Modern hunter-gatherers in the Kalahari Desert of Africa still use this technique to slaughter kudu, elk, gemsbok and other antelopes. Even the fastest land mammal is vulnerable to this tactic: In 2013, Kenyan villagers hunted down a pair of cheetahs that were killing their goats. The four-mile chase ended when the villagers captured the cheetahs alive and turned them over to the Kenya Wildlife Service.
6. Carp Skarping
Combine elements of wakeboarding, hand net and basketball with the Asian carp’s propensity to launch into the air to the sound of an approaching motorboat and you get the skarping. Its effectiveness as an invasive species control may be questionable, but its value as pure gonzo fun seems like a slam dunk.
7. Bison jumping
Colonel Robert Beverly, in his 18e-th century book The History and Present State of Virginia, in Four Parts, described how Native Americans disguised themselves as animal heads and skins to hunt down deer and buffalo.

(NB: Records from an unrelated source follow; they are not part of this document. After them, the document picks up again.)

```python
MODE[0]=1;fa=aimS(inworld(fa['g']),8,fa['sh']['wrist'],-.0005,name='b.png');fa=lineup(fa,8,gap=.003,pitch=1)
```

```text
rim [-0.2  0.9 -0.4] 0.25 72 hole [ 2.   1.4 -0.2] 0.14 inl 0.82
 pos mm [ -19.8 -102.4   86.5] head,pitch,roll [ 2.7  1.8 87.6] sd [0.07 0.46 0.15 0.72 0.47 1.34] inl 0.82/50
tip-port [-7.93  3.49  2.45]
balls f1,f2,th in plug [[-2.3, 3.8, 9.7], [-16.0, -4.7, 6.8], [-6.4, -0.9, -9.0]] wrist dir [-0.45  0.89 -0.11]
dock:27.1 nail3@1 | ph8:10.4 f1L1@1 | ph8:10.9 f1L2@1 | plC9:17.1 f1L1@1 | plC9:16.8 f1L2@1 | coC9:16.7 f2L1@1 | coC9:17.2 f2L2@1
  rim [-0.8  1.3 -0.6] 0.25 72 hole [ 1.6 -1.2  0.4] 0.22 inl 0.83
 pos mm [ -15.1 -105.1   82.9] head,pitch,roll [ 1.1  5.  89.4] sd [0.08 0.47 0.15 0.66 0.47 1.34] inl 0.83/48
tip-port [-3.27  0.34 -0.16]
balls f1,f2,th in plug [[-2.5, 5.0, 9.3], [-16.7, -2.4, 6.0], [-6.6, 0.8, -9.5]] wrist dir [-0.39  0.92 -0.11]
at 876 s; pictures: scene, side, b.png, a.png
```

The white settlers adapted the tactic by training their horses “to walk gently beside the hunter, to protect him from the sight of the deer.” A century later, Merriweather Lewis documented a similar technique in the Blackfoot Bison Jump.

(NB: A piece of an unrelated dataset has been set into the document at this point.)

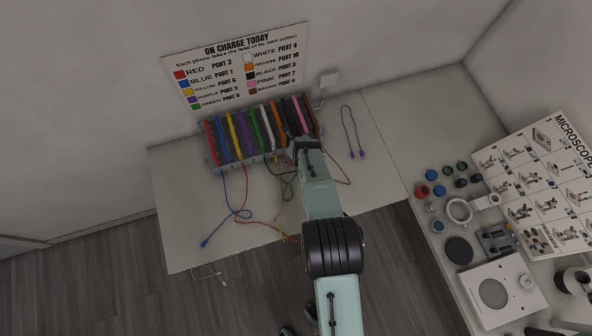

Dressed in a buffalo head and skin, the fastest and most daring member of a tribe positioned himself “at a suitable distance between a herd of buffaloes and a suitable precipice for this purpose”, Lewis writes in his Corps of Discovery Expedition journal. The remaining hunters then pursued the bison towards the decoy, who led the fleeing herd towards the cliff. The decoy would then jump over the edge into a crevice as the buffalo fell to death.
8. Cormorant fishing
Practitioners of this centuries-old ritual deploy trained cormorants, surface diving water birds renowned for their talents in catching fish. A string tied around the bird’s neck prevents it from swallowing large fish, allowing the handler to retrieve the bird and claim the catch. Once practiced in ancient Egypt and elsewhere in the world, cormorant fishing now survives mainly in China and Japan, where the world’s most famous cormorant fishing on the Nagara River in Gifu Prefecture continues unabated. interruption for 1,300 years. Here, the “usho” employed by the royal family of Japan wear traditional clothing and use flaming lamps to attract fish at night, with each fisherman handling up to a dozen cormorants at a time in a ballet show that attracts a large audience. number of tourists.
9. Trampled plaice
Plaice tramps walk barefoot in the waters of Scotland’s Solway Firth and other lowlands at ebb tide, when flatfish are buried on the bottom. Once they have trapped a fish underfoot, the wanderers pull it out of the water by hand. There is even a World Flounder-Tramping Championship, which started in the early 1970s in Palnackie and took place as recently as 2015. The competition awards prizes and attracts hundreds of trampers on a national holiday. particularly Scottish.
10. Small blowpipe game
Many native tribes around the world, including the Cherokee Indians of the southeastern United States, used hardwood or bamboo blowguns to propel clay pellets, darts, or seeds with enough force to bring down small game such as rabbits, birds and even monkeys.
Banned in California, Massachusetts, and the District of Columbia, blowguns are legal in most other competitive American blowgun sports leagues around the world, and a governing body, the International Fukiyado Association, hopes to someday make it. blowpipe an Olympic sport.